FDA's designation is based on phase 2 data presented earlier this year at the American Society of Clinical Oncology Annual Meeting.
FDA has granted priority review designation for Merck’s request for a supplemental biologics license application for pembrolizumab to treat Merkel cell carcinoma, a rare skin cancer. Merck announced the designation in a statement today.
Pembrolizumab, the anti-PD-1 therapy sold a Keytruda, is seeking accelerated approval based on data from a phase 2 study presented earlier this year at the American Society of Clinical Oncology Annual Meeting. That data from the KEYNOTE-017 trial, found that the objective response rate was 56%, including 24% who had a complete response rate and 32% with a partial response rate. Median overall survival had not been reached, compared with 9.5 to 10.2 months for chemotherapy. Median progression-free survival was 16.8 months which exceeded chemotherapy controls by more than a year.

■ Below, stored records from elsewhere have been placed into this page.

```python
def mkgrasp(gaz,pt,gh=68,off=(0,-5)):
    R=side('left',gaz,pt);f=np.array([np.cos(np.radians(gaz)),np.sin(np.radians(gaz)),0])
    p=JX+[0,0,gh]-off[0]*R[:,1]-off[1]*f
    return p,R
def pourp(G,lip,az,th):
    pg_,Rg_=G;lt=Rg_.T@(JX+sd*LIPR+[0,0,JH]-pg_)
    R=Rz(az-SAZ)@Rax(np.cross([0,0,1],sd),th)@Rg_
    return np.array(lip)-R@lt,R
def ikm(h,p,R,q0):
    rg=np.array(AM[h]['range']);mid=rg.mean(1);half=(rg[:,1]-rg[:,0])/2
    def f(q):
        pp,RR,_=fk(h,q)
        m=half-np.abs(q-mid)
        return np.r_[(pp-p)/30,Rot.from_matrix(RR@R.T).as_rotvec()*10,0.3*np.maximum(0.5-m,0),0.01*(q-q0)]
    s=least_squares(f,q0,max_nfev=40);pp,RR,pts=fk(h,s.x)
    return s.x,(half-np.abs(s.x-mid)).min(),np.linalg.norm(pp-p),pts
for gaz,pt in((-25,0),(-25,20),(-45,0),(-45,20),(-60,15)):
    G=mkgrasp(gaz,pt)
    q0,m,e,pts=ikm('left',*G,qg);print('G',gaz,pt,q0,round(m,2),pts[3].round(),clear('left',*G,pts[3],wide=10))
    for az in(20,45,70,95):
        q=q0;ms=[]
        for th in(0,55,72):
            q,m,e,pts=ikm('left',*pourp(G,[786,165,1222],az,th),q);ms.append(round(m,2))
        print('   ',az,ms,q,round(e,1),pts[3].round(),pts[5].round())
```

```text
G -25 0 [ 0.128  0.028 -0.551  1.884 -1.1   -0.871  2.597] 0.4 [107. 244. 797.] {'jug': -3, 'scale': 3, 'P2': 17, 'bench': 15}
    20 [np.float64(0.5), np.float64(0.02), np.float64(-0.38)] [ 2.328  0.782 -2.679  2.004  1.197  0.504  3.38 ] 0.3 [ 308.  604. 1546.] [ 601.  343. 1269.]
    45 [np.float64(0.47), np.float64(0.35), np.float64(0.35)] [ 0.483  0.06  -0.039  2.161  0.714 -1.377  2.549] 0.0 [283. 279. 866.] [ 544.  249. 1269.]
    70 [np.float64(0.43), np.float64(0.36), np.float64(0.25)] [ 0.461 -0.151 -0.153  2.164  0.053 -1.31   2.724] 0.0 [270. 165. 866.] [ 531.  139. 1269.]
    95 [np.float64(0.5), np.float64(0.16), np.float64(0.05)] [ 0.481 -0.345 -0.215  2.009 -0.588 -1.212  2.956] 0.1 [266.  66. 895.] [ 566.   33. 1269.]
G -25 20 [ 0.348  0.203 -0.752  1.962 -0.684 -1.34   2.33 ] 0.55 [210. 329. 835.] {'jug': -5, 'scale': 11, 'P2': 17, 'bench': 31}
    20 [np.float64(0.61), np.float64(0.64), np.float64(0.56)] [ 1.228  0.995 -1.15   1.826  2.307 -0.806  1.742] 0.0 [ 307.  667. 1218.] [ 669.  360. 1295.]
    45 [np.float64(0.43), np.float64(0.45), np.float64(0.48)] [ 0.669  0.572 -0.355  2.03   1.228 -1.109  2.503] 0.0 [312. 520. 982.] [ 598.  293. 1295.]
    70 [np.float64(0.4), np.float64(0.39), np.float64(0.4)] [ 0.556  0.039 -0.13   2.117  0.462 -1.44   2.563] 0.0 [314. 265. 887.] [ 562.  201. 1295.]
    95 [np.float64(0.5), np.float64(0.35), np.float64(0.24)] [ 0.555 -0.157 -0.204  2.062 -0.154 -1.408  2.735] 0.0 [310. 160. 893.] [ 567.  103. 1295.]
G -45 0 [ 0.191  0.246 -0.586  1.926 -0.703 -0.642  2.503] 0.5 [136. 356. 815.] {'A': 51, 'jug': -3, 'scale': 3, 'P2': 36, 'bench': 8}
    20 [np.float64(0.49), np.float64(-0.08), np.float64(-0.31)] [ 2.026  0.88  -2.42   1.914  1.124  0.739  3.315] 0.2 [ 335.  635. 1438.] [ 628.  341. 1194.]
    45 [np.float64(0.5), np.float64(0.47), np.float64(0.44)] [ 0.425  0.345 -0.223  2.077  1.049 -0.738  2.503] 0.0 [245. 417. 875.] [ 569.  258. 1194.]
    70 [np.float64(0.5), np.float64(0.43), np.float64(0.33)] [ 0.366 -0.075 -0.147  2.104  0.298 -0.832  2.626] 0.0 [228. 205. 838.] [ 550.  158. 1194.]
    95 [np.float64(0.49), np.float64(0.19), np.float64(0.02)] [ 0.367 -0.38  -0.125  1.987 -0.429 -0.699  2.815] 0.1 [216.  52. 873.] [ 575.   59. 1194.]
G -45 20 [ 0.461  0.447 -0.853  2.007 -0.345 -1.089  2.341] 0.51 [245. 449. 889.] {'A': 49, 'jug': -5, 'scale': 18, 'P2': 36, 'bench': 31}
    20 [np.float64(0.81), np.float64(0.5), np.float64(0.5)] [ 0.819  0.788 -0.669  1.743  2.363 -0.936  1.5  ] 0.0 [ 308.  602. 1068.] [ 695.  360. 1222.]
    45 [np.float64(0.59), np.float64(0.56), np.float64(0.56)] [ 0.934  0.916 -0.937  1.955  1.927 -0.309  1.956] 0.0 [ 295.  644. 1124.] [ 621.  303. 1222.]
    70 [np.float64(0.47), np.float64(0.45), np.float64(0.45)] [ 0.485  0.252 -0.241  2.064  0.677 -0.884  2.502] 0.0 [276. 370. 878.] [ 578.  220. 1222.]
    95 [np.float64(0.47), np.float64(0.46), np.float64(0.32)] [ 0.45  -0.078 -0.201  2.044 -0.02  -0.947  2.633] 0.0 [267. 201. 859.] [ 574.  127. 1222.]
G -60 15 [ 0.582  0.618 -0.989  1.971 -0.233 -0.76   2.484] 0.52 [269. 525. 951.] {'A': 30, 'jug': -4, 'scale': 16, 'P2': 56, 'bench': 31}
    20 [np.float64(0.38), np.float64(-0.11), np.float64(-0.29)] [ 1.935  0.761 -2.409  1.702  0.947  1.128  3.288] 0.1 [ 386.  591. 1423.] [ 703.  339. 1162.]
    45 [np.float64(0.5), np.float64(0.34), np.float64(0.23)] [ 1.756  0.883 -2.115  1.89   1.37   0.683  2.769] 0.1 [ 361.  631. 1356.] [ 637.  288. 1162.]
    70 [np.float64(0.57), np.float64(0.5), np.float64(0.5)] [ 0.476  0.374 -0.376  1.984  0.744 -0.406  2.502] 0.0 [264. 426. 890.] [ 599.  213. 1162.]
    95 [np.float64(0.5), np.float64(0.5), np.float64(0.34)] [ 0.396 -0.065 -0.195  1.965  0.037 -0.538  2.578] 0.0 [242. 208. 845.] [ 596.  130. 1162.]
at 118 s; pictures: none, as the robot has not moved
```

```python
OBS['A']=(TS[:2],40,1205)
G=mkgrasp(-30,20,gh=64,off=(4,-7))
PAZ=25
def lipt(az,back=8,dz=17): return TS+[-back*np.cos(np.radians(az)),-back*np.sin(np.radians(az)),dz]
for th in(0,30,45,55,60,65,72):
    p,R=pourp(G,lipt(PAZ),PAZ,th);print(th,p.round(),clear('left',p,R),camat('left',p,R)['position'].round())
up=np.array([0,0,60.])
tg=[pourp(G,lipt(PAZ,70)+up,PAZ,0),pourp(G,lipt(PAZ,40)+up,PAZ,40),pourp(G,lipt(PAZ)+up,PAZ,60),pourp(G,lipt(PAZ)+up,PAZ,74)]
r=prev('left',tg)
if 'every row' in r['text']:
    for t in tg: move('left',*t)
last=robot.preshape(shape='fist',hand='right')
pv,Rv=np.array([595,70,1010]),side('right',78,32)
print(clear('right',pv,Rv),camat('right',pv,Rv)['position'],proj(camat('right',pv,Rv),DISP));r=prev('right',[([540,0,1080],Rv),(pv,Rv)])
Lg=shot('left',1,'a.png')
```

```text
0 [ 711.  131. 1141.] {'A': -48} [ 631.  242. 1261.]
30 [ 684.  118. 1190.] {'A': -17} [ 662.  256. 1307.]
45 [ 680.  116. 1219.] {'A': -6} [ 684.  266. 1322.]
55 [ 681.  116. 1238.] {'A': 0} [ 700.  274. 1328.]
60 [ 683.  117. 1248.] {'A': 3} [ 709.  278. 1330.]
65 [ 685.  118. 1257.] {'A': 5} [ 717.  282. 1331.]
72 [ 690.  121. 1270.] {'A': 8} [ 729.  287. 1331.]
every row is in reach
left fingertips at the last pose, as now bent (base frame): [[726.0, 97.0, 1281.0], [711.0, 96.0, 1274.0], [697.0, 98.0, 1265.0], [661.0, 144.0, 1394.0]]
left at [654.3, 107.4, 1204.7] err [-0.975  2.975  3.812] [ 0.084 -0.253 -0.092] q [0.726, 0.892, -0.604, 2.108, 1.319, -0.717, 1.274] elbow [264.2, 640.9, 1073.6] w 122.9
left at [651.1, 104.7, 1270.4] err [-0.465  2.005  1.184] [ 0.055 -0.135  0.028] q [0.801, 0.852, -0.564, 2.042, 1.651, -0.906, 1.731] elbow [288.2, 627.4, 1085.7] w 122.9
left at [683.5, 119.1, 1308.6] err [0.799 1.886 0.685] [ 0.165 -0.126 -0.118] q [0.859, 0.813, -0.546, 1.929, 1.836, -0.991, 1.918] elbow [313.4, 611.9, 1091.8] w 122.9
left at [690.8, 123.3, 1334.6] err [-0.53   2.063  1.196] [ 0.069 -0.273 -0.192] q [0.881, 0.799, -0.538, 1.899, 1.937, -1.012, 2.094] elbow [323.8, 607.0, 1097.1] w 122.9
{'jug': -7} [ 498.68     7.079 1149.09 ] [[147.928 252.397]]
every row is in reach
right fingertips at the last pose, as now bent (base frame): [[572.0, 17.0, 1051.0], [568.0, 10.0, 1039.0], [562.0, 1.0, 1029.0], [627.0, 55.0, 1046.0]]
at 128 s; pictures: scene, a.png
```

“Merkel cell carcinoma, a rare type of skin cancer, is an aggressive and fast-growing disease that has been associated with mortality rates higher than other types of skin cancer, including melanoma,” said Scot Ebbinghaus, MD, vice president of clinical research at Merck Laboratories. “KEYNOTE-017 represents the longest observation to date of patients with advanced Merkel cell carcinoma receiving anti-PD-1 therapy in the first-line setting, and demonstrated durable tumor control in these patients.”
In July 2017, the treatment received Breakthrough Therapy designation for Merkel cell carcinoma. The Prescription Drug User Fee Act, or target action date, is December 28, 2018.
Pembrolizumab is already approved for multiple indications, that include certain patients with metastatic melanoma, certain types of non-small cell lung cancer (sometimes with or without chemotherapy), some patients with head-and-neck cancer; in patients with refractory classic Hodgkin lymphoma; and certain patients with primary mediastinal large B-cell lymphoma, urothelial carcinoma, gastric cancer, cervical cancer.